OKP 2 Kecamatan Lakukan Aksi di Polres Maba Selatan

Meminta kepada Kapolda Maluku Utara (Malut) agar segera usut tuntas pelaku pembunuhan yang terjadi saat ini. Massa aksi juga meminta kepada Kapolri untuk membentuk tim khusus dan melakukan operasi militer dalam rangka menyisir hutan Halmahera.

Tuntutan terakhir para massa aksi yang disampaikan adalah meminta kepada Polda Malut dan Polres Haltim agar dapat tuntaskan 8 DPO yang hingga kini belum juga tertangkap.

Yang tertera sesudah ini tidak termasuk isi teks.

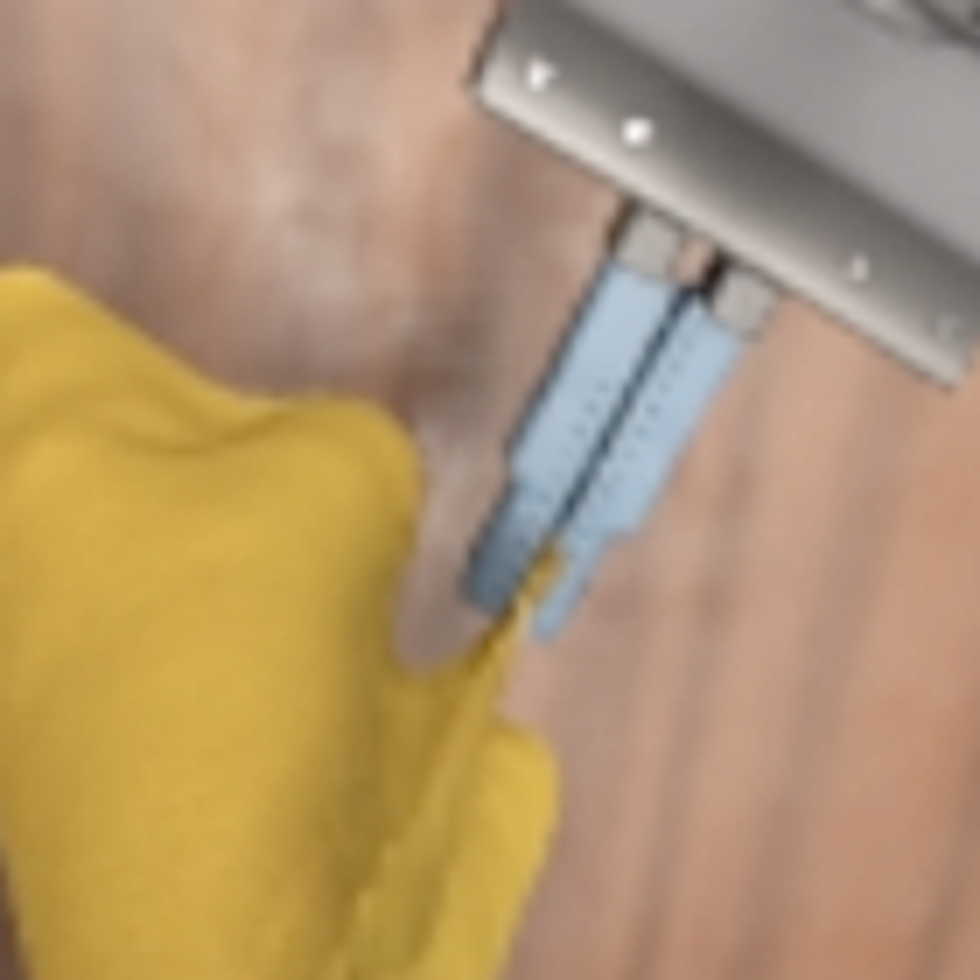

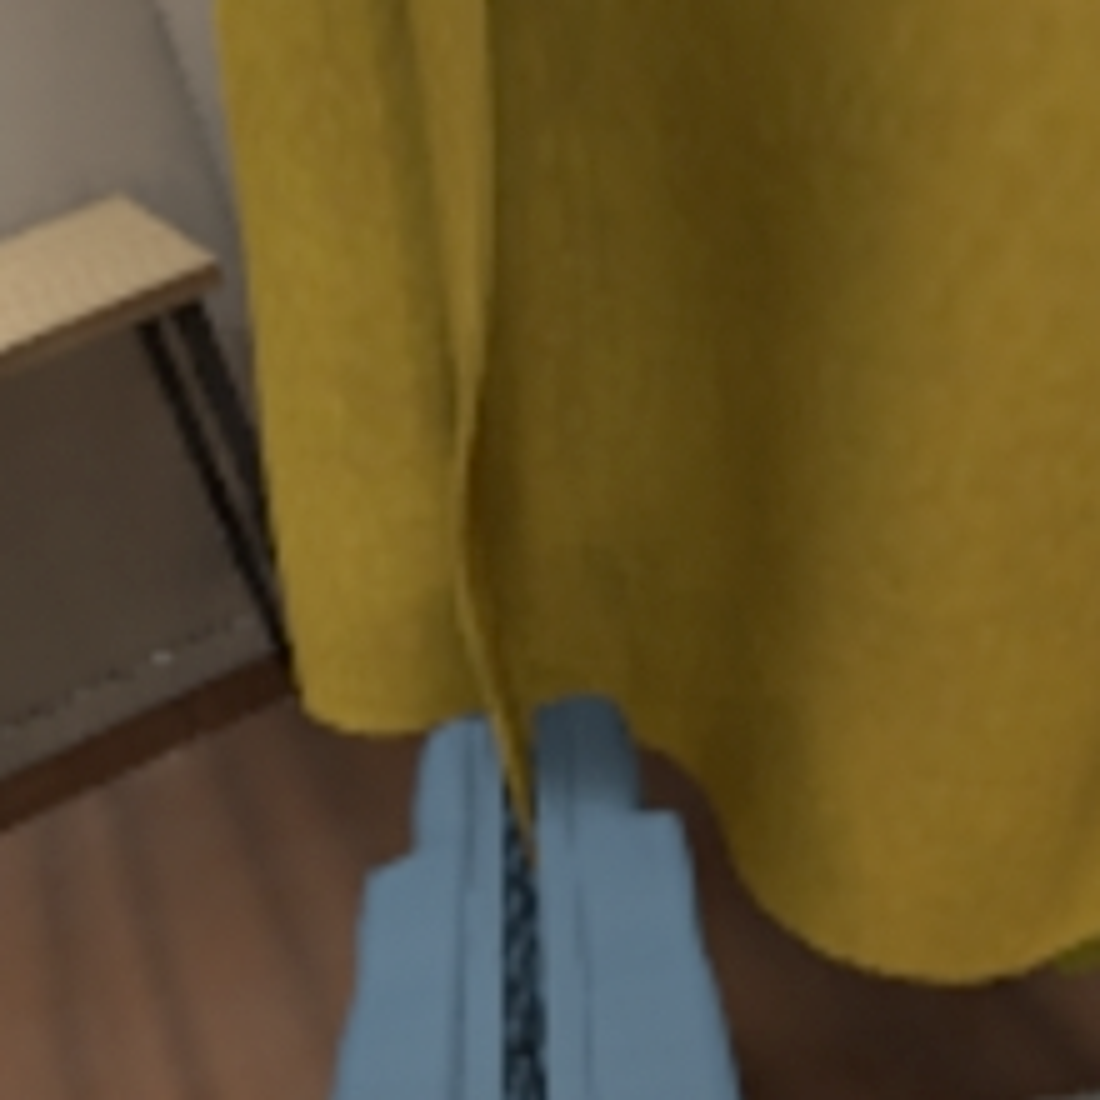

“Kami juga menegaskan jika tidak dipenuhi, maka akan menimbulkan amarah warga yang meninggi,” kata Korlap Aksi Nanang Suaib.

Sementara itu Kapolres Haltim AKBP. Eddy Sugiharto menanggapi massa aksi dan menyampaikan turut berduka cita atas meninggalnya korban pembunuhan yang terjadi di Gotowasi Maba Selatan.

Kapolres mengakui jika pihaknya saat ini selalu berupaya melakukan program pengamanan Kamtibmas dalam rangka keamanan dan kenyamanan warga, akan tetapi dirinya mengakui masih saja terjadi aksi pembunuhan yang tidak diduga akan terjadi.

“Salah satu program kegiatan Polres yaitu Kamtibmas  dengan target tidak ada masalah terkait Kamtibmas namun masih terjadi pula, banyak upaya yang sudah dilaksanakan oleh pihak polres,” katanya.

Kata dia selaku orang yang dituakan di tubuh Polres Haltim, tentu  akan berupaya semaksimal mungkin untuk menuntaskan kasus tersebut. 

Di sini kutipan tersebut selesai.